I take it there is no easy way you can ‘extract’ the style and make it into a separate .otf?
It would be so much easier if it was a separate font like it used to be.

It is harder to explain than to do. I don’t know what stylistic set was the required one. I chose Stylistic set2 because it had more differences. Here is a document in which I set the Default Paragraph Style to Bunchlo GC:ss02 and Heading to Bunchlo Dubh GC:ss02
BunchloFontStylistic2ForTemplate.odt (9.1 KB)

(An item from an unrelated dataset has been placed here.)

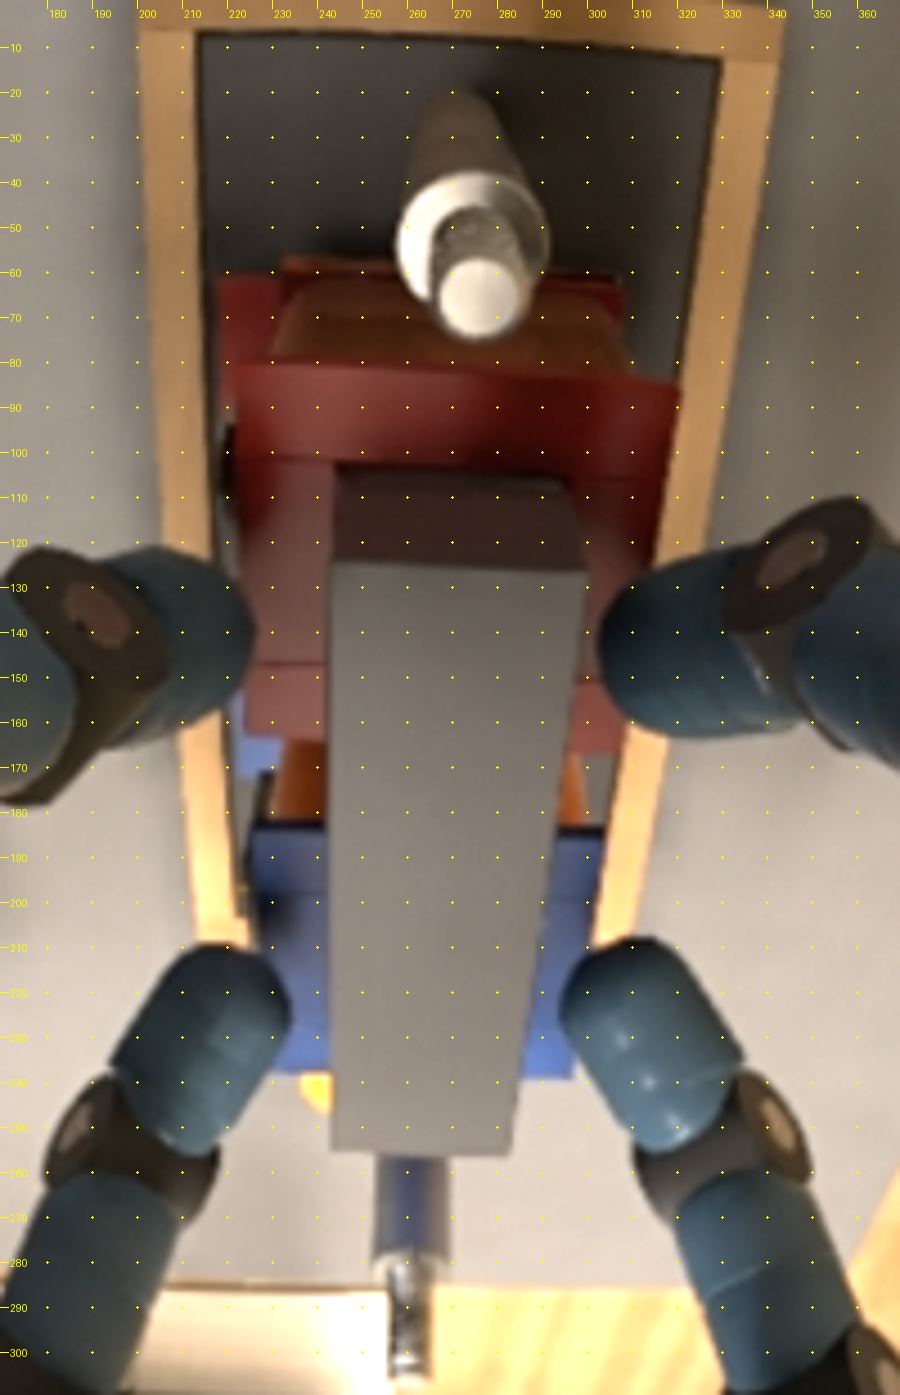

The Writer Guide has more information on using styles, it can be downloaded from English documentation | LibreOffice Documentation - LibreOffice User Guides

You’re right, it’s not hard to do at all, just that I haven’t used templates before.
The styleistic set3 has thrown up an error, though not a serious one. The ampersand sign & in irish script is the “Tironean 7”, (like the number 7 extending below the baseline). The symbol shown is Hex26 vs Hex 204A I’m being unreasonably picky of course - as befits someone who is fanatical about a dying language! I will tell Gaelchlo about it, and maybe learn a bit about font editing.
Bunchló Arsa is largely unrecognisable to those accustomed to Roman scripts, especially the r and s.

There is free font editing / creation software called Font Forge. I think there is a bit of a steep learning curve to use it. It is outside the parameters of this forum but there would be one for Font Forge I guess.

As there is an existing place in Unicode for the Tironian ⁊, even in Arial, then it is unlikely that Gaelchlo would change it. The easiest way to get around that issue is to make that substitution in Tools > AutoCorrect > AutoCorrect Options > Replace and create a new rule that & should be replaced by in Gaelic language.